Лиззи склонила голову набок и, прищурившись, оглядела Эвви повнимательнее. На губах у той была коралловая с блестками помада, красиво оттеняющая ее глаза, а в ушах покачивались нефритовые серьги.
— Вы ничего не хотите мне рассказать?
— Например?
— Например, почему вы вдруг стали прятать взгляд? Или почему сразу так сконфузились, едва упомянули Бена?
Эвви вскинула глаза, выставила подбородок:
— Да ничего подобного!
Лиззи уперла руки в бока и лукаво улыбнулась:
— Если бы я вас не знала, я бы решила, что вы влюбились в старину Бена. Иначе с чего бы вам опять к нему идти?
— Никто ни в кого не влюбился, — раздраженно проворчала Эвви. — Он выставляет мои баночки к себе на прилавок, и покупатели их быстро разбирают. Что я могу поделать, если народ, распробовав, понимает, что это стоящая вещь.

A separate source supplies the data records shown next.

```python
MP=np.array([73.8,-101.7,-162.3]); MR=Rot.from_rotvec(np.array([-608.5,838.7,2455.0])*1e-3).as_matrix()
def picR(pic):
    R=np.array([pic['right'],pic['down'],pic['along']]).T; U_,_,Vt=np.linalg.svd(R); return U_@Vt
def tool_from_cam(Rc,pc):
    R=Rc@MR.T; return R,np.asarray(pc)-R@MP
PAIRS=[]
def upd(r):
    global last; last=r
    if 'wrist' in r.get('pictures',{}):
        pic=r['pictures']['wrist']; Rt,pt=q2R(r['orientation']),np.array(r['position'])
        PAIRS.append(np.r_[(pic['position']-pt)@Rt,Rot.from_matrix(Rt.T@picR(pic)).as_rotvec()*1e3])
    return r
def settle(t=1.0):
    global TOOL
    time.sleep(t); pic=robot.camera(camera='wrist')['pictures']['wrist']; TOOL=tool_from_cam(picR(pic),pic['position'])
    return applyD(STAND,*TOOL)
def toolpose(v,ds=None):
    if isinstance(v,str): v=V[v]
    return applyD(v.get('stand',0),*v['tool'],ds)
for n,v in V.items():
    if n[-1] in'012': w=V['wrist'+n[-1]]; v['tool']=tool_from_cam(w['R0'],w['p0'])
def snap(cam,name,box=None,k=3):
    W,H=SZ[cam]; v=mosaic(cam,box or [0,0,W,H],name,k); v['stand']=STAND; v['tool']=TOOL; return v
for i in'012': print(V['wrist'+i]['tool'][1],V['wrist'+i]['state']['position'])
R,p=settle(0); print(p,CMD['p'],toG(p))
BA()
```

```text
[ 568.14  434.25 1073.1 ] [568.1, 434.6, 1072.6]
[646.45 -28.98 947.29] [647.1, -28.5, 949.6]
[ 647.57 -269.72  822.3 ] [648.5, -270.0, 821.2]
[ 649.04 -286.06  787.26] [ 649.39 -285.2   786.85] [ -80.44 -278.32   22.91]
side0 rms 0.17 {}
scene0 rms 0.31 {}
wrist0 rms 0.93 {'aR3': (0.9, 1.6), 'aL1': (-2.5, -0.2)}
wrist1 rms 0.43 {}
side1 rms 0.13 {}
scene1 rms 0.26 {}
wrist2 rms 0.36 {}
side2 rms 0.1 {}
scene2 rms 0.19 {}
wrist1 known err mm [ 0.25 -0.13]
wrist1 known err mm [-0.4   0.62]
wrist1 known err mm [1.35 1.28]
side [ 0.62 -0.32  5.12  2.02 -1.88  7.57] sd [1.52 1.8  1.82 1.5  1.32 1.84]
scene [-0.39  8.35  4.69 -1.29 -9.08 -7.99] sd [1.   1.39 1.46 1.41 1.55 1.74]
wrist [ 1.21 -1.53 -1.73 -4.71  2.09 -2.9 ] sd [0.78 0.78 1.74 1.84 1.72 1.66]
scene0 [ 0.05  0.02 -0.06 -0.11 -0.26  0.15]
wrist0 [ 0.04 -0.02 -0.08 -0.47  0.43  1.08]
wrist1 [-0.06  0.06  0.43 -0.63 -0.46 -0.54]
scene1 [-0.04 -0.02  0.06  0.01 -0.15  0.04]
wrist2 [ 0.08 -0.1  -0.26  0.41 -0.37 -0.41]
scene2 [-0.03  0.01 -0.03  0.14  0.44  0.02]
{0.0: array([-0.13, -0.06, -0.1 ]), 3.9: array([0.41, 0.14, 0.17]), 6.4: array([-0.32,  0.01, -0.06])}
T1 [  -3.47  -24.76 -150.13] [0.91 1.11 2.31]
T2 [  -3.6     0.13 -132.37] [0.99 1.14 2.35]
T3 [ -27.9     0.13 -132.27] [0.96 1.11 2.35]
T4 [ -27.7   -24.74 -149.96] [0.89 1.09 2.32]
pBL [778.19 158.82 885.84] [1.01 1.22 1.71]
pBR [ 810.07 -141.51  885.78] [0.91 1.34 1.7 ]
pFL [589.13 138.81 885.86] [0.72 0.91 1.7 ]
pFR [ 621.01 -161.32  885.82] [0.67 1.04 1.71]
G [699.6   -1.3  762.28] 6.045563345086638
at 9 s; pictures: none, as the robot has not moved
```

— А помада на губах — просто совпадение?
— Ладно, отстань уже и пей этот свой кофе!
Подавив ухмылку, Лиззи достала из буфета кружку и немного выждала, пока последние капли кофе упадут в кувшинчик.
— А вы давно не бывали в бабушкиной лавке?
Эвви, казалось, порядком удивил ее вопрос.
— В лавке? Была недавно. А что?
— Да просто интересно, что там еще осталось.
— А, ты все думаешь про чай от мигрени для Пенни Касл? — понимающе произнесла Эвви. — Может, что-то и есть. Насколько мне известно, там все так и лежит, как осталось после твоей бабули. Она обычно каждый день туда ходила, чего-то там шебуршала. Хотя не скажу, чтобы много было покупателей. Но она все равно каждое утро отправлялась в свою лавку, даже когда уже была больна. А через какое-то время ей это было уже не по силам. И однажды она заперла дверь, повесила ключ, и на этом все закончилось. Мы никогда с ней об этом не говорили, но я чувствовала, что то, что она не может заниматься любимым делом, разбивает ей сердце. Эта ферма, этот магазинчик, ее любимые травы — она этим жила. Ну, и тобой, разумеется. Но ты к тому времени уже давно уехала. Магазин был последним, что у нее оставалось.